Rejoice: Wilco have parted ways with the smooth soft rock that lingered over least distinguished parts of 2007’s ‘Sky Blue Sky’ like a stultifying sedative. ‘Wilco (The Album)’ is a livelier, spikier beast than its mellowed-out predecessor, with many delights true believers can refer to when justifying the Chicago outfit’s lofty position as a genuine Great American Rock Band, an outfit who at their best combine brains, passion and an unashamed belief in rocking out with ease unseen this side of Radiohead.
Naming the platter after the band makes sense. Rather than a full-on return to the Chicago outfit’s early 00’s experimental phase, as indicated by songwriter Jeff Tweedy’s early pronouncements, Wilco’s seventh studio album is greatest hits trawl through the band’s past personae. From the beers-aloft Stones-isms and sparse balladry of 1996’s alt. country landmark ‘Being There’ and expansively arranged power-pop of 1999’s ‘Summer Teeth’ (the Velvets chug of the self-titled opener) to challenging cuts infused with the abstract, fractured approaches that earned Wilco their current peerless reputation, if you’ve heard and enjoyed any Wilco album in the past you’re bound to find a lot to like here.

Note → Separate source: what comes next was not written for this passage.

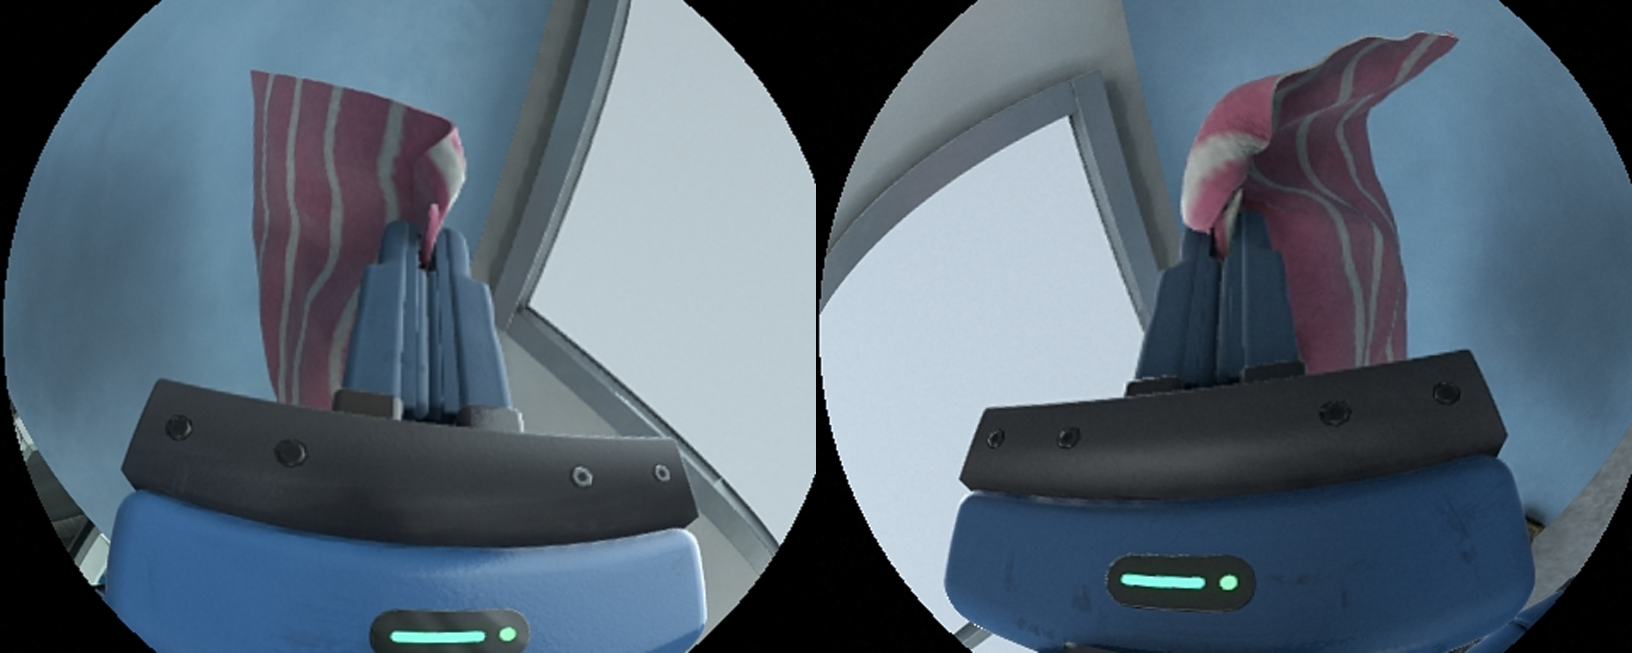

Elsewhere, the lovely Leslie Feist duet ‘You and I’ and super-charged, hook-laden beauty of ‘One Wing’ unveil Wilco as would-be hitmakers, creators of effortlessly infectious tunes destined to be embraced by packed arenas in search of something substantial to holler along to.

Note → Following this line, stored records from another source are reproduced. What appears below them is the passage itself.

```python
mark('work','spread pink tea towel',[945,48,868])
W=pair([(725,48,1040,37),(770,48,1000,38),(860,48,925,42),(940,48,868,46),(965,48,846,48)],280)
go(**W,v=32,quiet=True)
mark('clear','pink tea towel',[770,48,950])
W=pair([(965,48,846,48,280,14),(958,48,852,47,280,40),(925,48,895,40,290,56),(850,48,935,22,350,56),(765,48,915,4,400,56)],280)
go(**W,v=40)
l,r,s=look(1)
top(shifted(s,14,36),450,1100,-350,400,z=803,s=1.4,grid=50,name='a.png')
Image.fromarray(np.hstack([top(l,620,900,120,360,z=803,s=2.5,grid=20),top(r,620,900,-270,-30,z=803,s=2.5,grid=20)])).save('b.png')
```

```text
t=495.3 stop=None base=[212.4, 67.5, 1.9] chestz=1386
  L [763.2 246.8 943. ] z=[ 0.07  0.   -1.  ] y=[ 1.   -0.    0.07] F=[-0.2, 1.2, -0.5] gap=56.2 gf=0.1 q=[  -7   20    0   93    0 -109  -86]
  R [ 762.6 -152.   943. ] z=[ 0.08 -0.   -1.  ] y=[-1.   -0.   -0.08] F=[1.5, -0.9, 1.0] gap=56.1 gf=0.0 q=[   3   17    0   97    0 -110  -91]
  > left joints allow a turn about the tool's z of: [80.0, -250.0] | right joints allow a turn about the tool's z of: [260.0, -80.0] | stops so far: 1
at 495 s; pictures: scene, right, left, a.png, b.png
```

Yet it’s hard to shake off the suspicion that, once the initial rush of sparkling ideas and killer tunes is done with, Wilco are a tad too keen to ease into a musical equivalent of swinging in a hammock. The latter half of the album drifts by, always pleasant, often compelling but not quite bristly enough to demand undivided attention. Being in the vicinity of the likes of ‘Bull Black Nova’ – an electrifyingly intense gallop peppered with stinging guitar duels easily equal to the explosive dynamics explored on 2005’s stunning live double ‘Kicking Television’ - only makes the lack of fireworks and sharp edges more glaring.
It’s almost as if finally securing a stable, superb line-up after years of inter-band friction, albeit obviously excellent news on personal and professional levels, has stifled Tweedy’s urge to experiment and push boundaries, backing the unfortunate theory that chirpiness can never hope to match misery when it comes to fertile breeding grounds for truly remarkable music. Following ‘Wilco (The Album)’ and ‘Wilco (The Song)’, maybe that’s Wilco (The Dilemma): how to tap into the tension and turmoil that fired up the restless innovation of 2001’s ‘Yankee Hotel Foxtrot’ and ‘A Ghost is Born’ (2003) without a side order of doom and gloom.